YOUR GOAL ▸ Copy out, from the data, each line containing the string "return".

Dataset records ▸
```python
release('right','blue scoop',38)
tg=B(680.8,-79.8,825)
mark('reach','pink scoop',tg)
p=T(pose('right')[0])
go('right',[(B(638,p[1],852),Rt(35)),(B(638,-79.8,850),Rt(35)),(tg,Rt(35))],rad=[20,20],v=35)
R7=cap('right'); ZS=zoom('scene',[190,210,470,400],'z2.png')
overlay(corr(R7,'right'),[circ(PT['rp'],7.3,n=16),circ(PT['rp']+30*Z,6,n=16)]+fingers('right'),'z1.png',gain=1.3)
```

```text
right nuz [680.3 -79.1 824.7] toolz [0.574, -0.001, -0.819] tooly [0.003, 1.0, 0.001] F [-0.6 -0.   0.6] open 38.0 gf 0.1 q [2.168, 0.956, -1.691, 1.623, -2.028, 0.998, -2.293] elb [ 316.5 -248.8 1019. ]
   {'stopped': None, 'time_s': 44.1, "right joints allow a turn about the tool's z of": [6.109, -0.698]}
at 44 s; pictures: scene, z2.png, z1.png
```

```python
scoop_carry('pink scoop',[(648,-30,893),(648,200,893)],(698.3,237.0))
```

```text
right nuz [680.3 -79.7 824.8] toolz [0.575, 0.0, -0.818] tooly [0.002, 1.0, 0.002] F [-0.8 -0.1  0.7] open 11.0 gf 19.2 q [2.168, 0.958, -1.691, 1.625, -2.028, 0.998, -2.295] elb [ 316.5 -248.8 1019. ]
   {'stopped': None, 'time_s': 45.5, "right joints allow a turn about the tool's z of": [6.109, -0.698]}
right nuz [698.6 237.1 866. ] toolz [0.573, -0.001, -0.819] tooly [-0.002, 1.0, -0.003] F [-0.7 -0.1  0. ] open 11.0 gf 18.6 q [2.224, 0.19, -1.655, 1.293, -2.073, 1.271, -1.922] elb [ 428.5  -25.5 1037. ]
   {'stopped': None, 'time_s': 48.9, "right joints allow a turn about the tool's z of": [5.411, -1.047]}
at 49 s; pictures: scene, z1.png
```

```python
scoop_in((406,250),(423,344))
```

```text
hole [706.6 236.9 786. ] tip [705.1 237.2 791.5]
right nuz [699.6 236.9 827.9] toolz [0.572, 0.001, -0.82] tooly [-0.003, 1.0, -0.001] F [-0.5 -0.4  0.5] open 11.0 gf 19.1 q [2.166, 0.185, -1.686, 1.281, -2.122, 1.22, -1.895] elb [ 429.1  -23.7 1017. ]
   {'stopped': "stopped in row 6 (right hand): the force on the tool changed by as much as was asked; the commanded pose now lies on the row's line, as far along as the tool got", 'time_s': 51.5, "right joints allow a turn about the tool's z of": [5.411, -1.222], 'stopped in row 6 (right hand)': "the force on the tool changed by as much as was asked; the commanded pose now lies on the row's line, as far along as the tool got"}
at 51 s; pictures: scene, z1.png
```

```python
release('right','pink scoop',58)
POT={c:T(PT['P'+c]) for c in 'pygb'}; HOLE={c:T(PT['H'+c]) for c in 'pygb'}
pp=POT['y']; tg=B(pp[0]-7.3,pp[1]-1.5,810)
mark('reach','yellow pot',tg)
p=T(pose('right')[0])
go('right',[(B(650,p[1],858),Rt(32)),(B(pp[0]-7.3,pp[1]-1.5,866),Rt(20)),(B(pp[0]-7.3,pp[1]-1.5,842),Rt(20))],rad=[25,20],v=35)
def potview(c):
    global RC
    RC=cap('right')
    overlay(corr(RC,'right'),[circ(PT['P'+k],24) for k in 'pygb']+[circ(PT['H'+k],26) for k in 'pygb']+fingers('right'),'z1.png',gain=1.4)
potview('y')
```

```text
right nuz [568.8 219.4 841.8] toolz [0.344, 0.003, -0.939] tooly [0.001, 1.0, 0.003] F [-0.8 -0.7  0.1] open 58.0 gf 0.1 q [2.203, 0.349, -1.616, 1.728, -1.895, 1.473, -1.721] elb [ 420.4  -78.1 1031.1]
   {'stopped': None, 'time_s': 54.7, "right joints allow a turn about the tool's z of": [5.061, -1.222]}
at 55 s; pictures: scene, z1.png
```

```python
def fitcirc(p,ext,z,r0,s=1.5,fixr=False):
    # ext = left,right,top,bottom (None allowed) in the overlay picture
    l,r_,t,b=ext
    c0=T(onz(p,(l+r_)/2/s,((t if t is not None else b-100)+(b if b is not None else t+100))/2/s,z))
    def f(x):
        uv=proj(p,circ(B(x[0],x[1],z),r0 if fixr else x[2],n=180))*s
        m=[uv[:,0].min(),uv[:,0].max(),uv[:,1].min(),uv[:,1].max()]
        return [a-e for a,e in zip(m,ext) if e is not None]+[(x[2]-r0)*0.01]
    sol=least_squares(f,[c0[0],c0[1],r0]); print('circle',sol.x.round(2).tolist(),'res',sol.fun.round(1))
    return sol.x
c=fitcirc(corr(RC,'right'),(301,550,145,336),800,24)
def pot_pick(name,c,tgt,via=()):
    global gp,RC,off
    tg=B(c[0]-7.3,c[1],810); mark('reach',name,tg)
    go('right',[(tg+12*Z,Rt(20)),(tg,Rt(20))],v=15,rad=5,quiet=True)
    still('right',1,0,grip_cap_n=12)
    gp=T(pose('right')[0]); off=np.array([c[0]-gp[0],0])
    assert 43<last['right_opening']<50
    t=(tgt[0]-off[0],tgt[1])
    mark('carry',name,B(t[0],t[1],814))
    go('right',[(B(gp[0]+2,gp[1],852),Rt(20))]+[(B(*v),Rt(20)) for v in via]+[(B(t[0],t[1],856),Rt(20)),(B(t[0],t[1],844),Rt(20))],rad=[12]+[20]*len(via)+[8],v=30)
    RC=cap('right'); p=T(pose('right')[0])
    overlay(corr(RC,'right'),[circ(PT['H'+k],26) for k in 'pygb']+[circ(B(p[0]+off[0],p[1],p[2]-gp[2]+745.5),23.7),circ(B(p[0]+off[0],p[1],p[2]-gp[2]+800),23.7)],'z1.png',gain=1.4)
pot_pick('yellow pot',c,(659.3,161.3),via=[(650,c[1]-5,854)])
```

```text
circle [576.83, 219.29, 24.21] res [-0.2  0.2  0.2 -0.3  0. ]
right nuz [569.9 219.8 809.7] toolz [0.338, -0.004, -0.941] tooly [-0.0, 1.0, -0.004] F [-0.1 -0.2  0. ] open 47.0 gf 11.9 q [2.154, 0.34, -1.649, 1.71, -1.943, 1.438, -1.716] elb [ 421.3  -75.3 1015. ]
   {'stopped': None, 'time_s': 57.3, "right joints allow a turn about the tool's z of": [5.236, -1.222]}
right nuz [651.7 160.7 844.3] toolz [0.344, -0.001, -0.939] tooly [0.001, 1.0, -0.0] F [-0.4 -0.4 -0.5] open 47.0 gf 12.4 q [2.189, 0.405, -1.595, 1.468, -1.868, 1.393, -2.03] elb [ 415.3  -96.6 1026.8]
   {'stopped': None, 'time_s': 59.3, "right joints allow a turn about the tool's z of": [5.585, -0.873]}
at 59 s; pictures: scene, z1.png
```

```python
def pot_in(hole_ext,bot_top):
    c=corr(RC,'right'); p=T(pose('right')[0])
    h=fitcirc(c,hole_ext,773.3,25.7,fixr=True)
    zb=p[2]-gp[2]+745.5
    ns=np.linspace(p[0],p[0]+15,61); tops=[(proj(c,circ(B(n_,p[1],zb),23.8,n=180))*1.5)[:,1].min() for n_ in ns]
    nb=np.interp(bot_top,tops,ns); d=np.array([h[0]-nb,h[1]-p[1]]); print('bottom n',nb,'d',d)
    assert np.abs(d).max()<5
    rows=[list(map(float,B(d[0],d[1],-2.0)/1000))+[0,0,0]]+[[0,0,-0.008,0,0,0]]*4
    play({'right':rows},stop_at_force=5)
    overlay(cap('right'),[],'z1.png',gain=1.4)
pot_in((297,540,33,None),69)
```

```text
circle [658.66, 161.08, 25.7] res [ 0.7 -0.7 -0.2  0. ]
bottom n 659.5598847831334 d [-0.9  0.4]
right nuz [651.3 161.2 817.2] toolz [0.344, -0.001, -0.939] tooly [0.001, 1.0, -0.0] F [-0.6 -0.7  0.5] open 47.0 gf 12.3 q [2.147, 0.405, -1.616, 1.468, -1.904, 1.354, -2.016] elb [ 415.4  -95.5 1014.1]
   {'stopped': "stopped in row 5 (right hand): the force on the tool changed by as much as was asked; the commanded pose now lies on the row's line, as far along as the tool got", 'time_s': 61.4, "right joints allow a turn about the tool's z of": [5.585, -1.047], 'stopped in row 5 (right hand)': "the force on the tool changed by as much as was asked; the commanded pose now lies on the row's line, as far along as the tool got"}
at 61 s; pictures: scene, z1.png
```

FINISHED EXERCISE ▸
        return [a-e for a,e in zip(m,ext) if e is not None]+[(x[2]-r0)*0.01]
    return sol.x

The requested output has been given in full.